Scribd is a delicious virtual labyrinth that keeps revealing its many mysteries, slowly and steadily. It’s been working out well and I find myself buried in the most unexpected books. Hidden Things by Doyce Testerman was one such delight.

Let me give you selected snippets from the Goodreads summary: “A phone call from a soon-to-be-deceased ex-boyfriend launches a young woman on a bizarre road trip to a dark supernatural world hidden beneath America’s heartland…. transforming our mundane world into a place where unseen monsters and paranormal beings have long inhabited the shadows… goblins, dragons, a road-weary clown, and creatures that have never been categorized, join a smart, tough, courageous female protagonist on a wild cross-country thrill ride…”
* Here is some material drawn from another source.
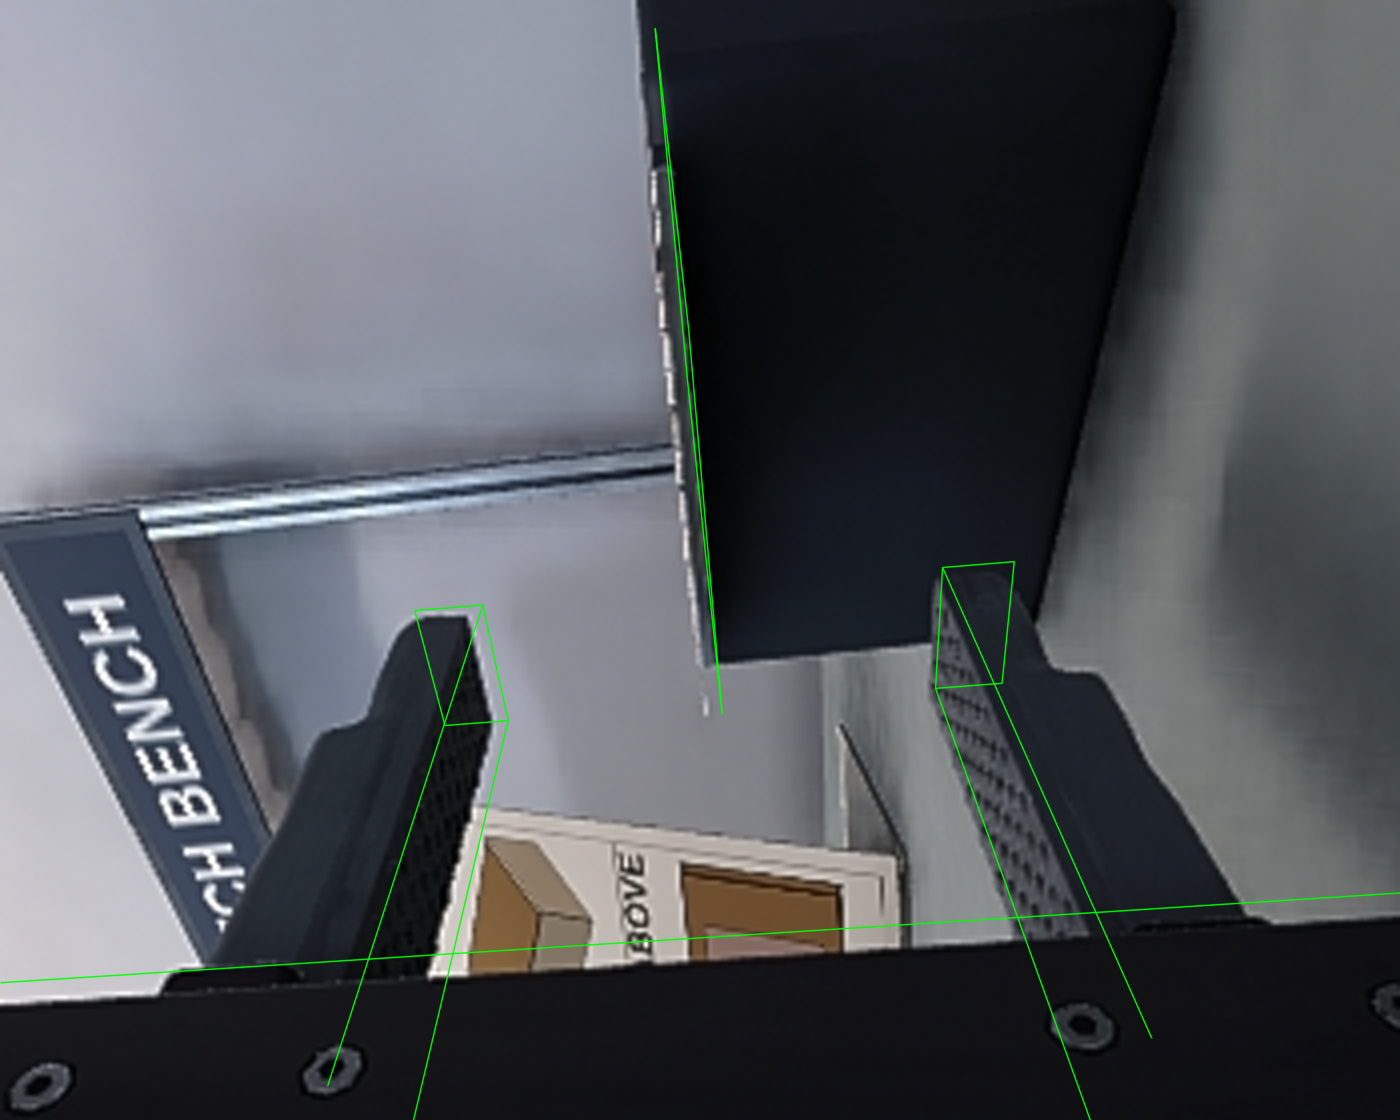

If the summary excites you, the book will too. It lives up to what it promises – a cross country thrill ride. The tone is dark, almost ruefully funny. I always find books that deal with the “blurred edges of reality” quite fascinating, and the author has some creepy, imaginative “origin stories” for things that go bump in the night This book is reminiscent of the reads I feasted on in the early 2010s; like a weird mix of American Gods and Dresden Files. It has elements of pure fairytale and quite a bit of supernatural weirdness, right out of a fading nightmare, a gritty contemporary fantasy… It is in no way a ‘popular’ read, with under 700 ratings on Goodreads. A lovely find! I’m so happy to have stumbled across it.

Quotes from the book:

“The air around the corner of Bush and Taylor changed when Vikous arrived. It was a distinctly unmagical place – everything from the trees to the sidewalks to the head-down pedestrians colored in various shades of gray – but for a moment, the air changed: filled with a hush stolen from a magician’s audience, thick with the sound of a day-dreaming crowd. A bus roared past a double-parked garbage truck, clouding the air with diesel smoke and timetables, and then he was there.”

“You know what’s the weirdest thing? You just told me that the highway disappearances I read about aren’t always criminals and abductions – that sometimes it’s dragons hunting for food – and that actually cheers me up.”